Il menù degustazione della Wine Room si apre con una serie di entrée che rivelano subito questa impronta: sandwich di manzo affumicato con maionese alla senape, chips di tapioca e olive, mini tacos con crema di radicchio di Treviso e lardo, fino al raffinato “Ricordo di polenta e schie” racchiuso in un bignè leggerissimo, omaggio diretto alle radici venete dello chef.

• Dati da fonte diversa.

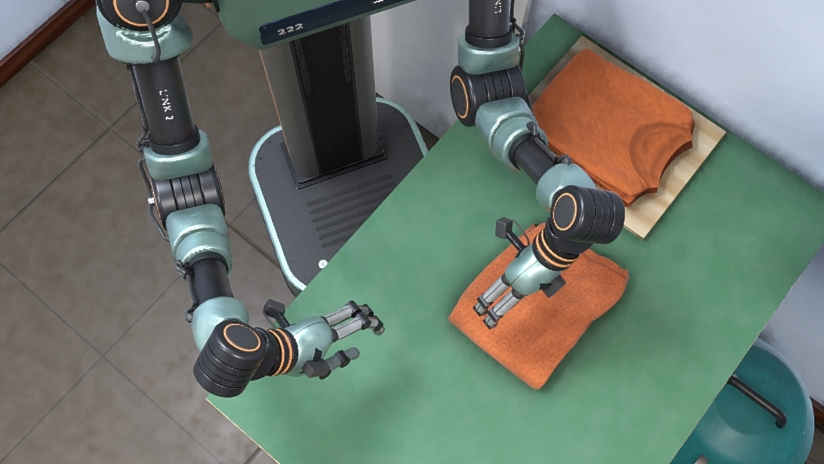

La sua formazione negli stellati francesi emerge nell’uso delle salse e nella costruzione dei piatti, come nel foie gras abbinato a ingredienti del territorio come broccolo fiolaro, tartufo nero, purea di topinambur e salsa al vino rosso.
Tra gli antipasti, spicca la tartare di gambero rosso con carciofo croccante, gelatina al Cynar e vinaigrette al miele e limone (Foto di copertina). Accanto alla tradizione, Tegon porta però una visione personale e contemporanea:
«Questo è un luogo che ti obbliga all’essenziale», racconta lo chef. «Qui ogni piatto nasce ascoltando la stagione e chi produce gli ingredienti. La mia cucina resta italiana, profondamente legata ai prodotti del territorio, ma arricchita dalle tecniche apprese durante il percorso in Francia. Da lì porto soprattutto l’attenzione alle salse e al lavoro sulle verdure».
Questa filosofia prende forma anche nei primi piatti, tra cui spiccano i ravioli ripieni di sarda di lago, serviti con cavolfiore, uova di aringa, consommé delle lische e buccia di patata arrostita che per Tegon sono un banco di prova creativo e professionale: «Ci sono piatti che mi mettono alla prova più di altri. I ravioli, ad esempio, sono un piatto che sento molto: sembrano semplici, ma richiedono tecnica, delicatezza e grande coerenza nei sapori».

Completano la proposta un risotto al sedano rapa, castagne, pancetta e salsa vegetale, e secondi come il filetto di capriolo con cappuccio fondente, mostarda di pere, frutti rossi e la sua salsa.

La chiusura è affidata a un fondente al cioccolato con gelato stracciatella e coulis di melograno, che mantiene la stessa coerenza dell’intero percorso degustativo. Per il giovane chef, il Wine Room, rappresenta una crescita personale:

«È emozionante guidare una brigata. Ti sprona a sviluppare idee nuove e a dare forma al tuo pensiero gastronomico. Vorrei che questo posto fosse riconosciuto come un luogo dove si fa cucina italiana, comprensibile e legata al territorio, il Veneto è la mia storia, è casa».
L’abbinamento con i vini e la valorizzazione del territorio
Accanto alla cucina di Luca Tegon, la Wine Room propone un’esperienza di degustazione completa grazie alla selezione di vini a cura della sommelier Eva Foletto fra cui Trentodoc Extra Brut Blanc De Noir Millesimato Pisoni, Erdener Treppchen Riesling Kabinett 2018 Meulenhof e Ca’ Di Frara Losana Pinot Nero Parcella 4.

«Il mio obiettivo è raccontare il territorio valorizzando le etichette locali ma senza trascurare produzioni nazionali e internazionali di qualità», spiega la sommelier. «Ogni abbinamento nasce dall’armonia con il piatto: il vino deve esaltare i sapori, senza sovrastarli, e guidare l’ospite in un percorso sensoriale coerente. Daremo maggiore spazio ai vini del Veneto, con varietà autoctone come Garganega, Vespaiola, Tai Rosso e Durella, che permettono di esprimere la profondità del territorio».
WINE ROOM BY LUCA TEGON
Via Carpaneda, 5 – Creazzo (VI)
Aperto dal giovedì al sabato a cena, solo su prenotazione.